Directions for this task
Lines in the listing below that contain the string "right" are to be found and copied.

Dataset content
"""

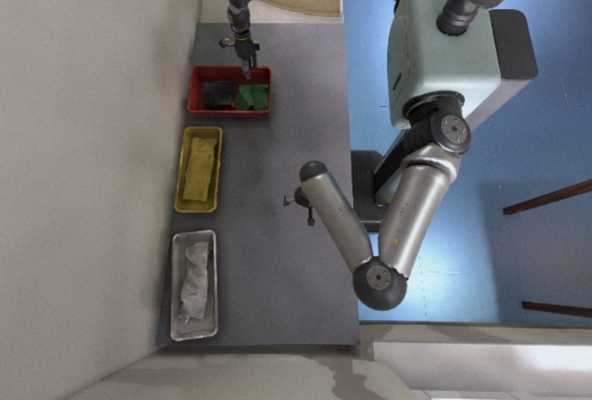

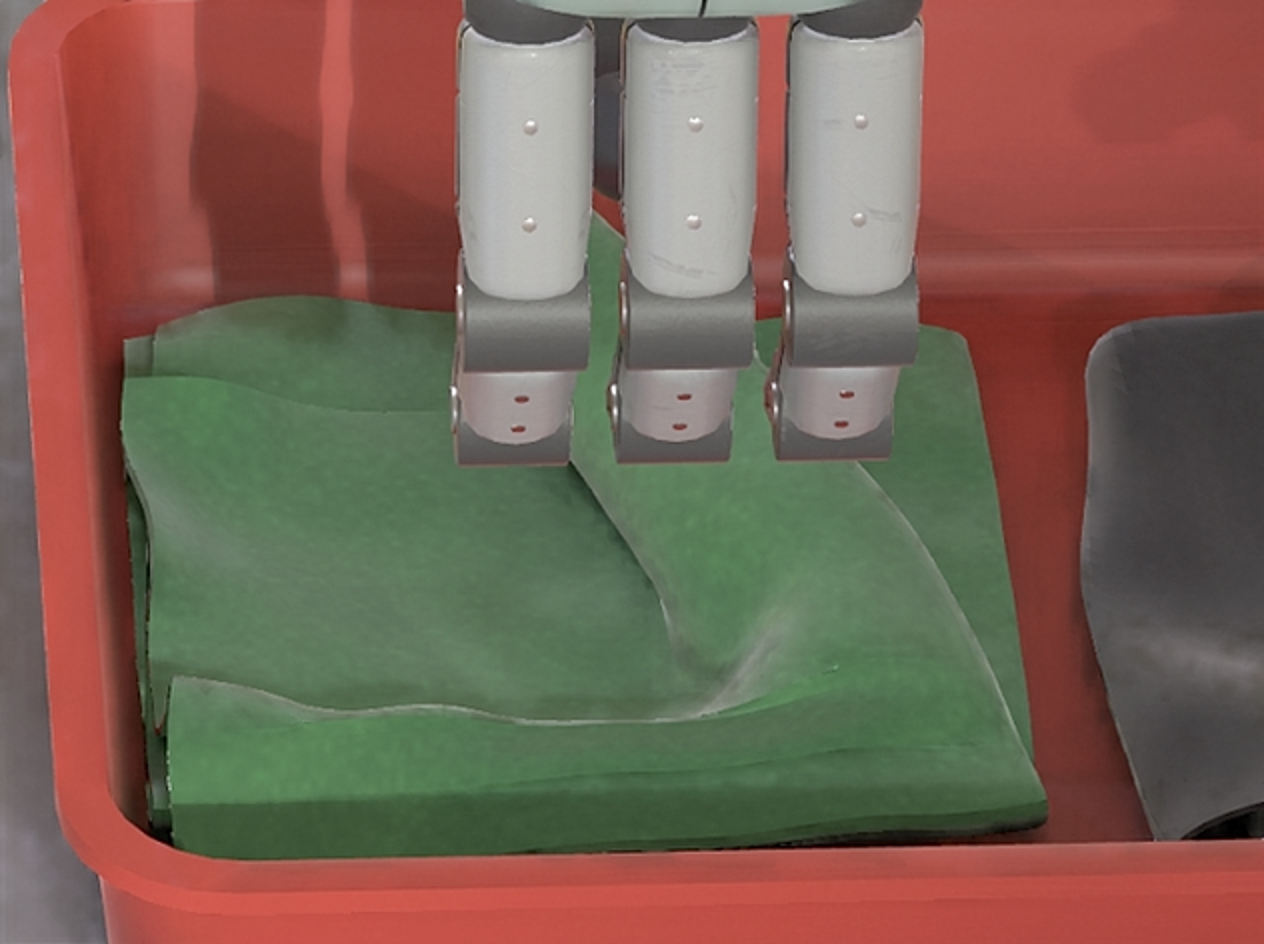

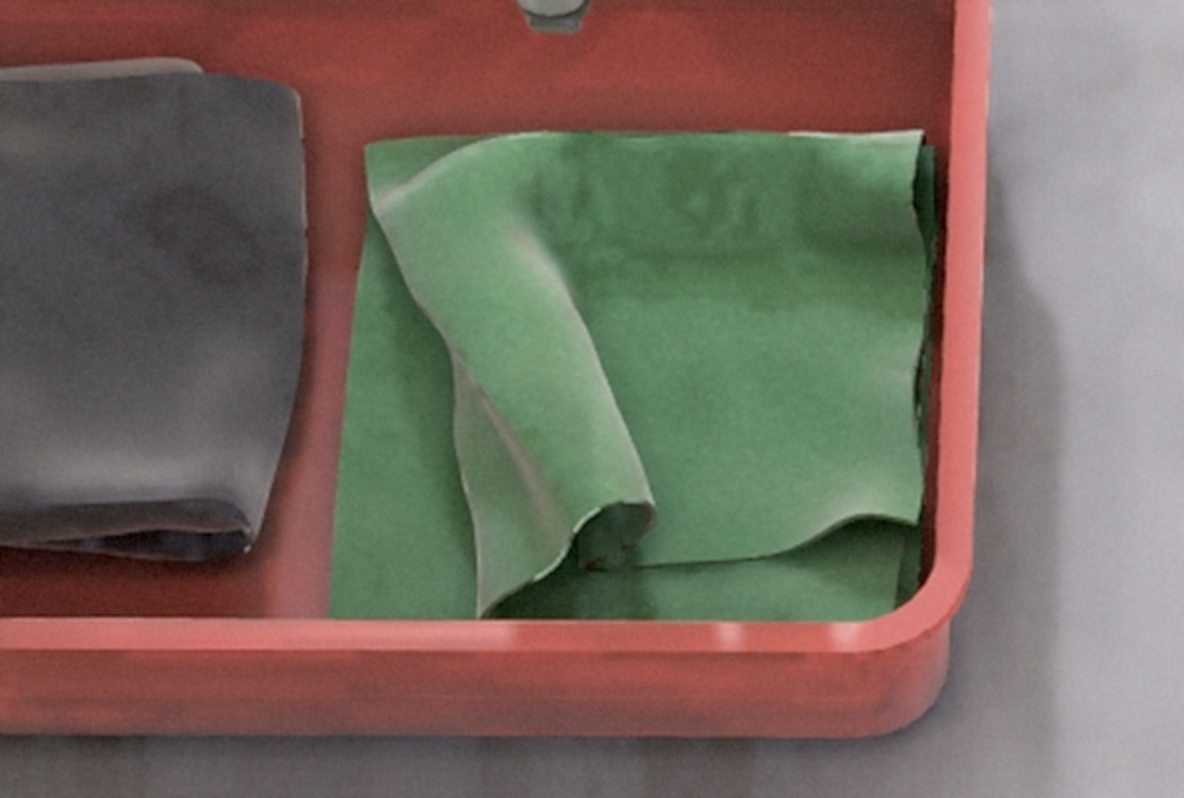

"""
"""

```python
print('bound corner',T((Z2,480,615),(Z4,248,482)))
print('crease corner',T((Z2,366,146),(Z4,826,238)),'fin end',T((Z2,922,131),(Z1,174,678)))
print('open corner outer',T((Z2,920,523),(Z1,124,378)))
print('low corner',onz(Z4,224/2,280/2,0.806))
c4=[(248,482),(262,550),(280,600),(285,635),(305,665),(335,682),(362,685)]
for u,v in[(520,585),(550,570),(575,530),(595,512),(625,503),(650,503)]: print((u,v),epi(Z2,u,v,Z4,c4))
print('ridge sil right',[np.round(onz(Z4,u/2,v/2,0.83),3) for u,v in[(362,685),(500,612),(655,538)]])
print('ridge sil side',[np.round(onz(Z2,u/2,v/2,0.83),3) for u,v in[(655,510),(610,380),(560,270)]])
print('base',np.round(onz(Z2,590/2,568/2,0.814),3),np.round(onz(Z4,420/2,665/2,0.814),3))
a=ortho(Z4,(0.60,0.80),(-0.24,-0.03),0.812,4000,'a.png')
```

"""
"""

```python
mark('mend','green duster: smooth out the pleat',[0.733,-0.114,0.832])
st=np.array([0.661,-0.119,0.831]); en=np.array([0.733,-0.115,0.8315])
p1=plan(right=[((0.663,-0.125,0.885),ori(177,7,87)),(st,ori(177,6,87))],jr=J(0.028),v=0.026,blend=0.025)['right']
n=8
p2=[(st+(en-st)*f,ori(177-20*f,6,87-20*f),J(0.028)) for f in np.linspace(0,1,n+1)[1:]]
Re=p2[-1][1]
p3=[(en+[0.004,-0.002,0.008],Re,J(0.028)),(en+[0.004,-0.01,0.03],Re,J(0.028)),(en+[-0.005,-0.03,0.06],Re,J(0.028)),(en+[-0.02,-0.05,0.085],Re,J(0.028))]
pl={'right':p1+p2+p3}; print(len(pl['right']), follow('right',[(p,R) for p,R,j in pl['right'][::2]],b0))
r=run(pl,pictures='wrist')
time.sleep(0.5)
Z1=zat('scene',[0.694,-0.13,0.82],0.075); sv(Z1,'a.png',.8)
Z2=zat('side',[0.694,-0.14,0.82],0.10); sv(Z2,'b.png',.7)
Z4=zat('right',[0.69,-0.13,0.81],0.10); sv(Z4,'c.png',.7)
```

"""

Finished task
print('ridge sil right',[np.round(onz(Z4,u/2,v/2,0.83),3) for u,v in[(362,685),(500,612),(655,538)]])
p1=plan(right=[((0.663,-0.125,0.885),ori(177,7,87)),(st,ori(177,6,87))],jr=J(0.028),v=0.026,blend=0.025)['right']
pl={'right':p1+p2+p3}; print(len(pl['right']), follow('right',[(p,R) for p,R,j in pl['right'][::2]],b0))
Z4=zat('right',[0.69,-0.13,0.81],0.10); sv(Z4,'c.png',.7)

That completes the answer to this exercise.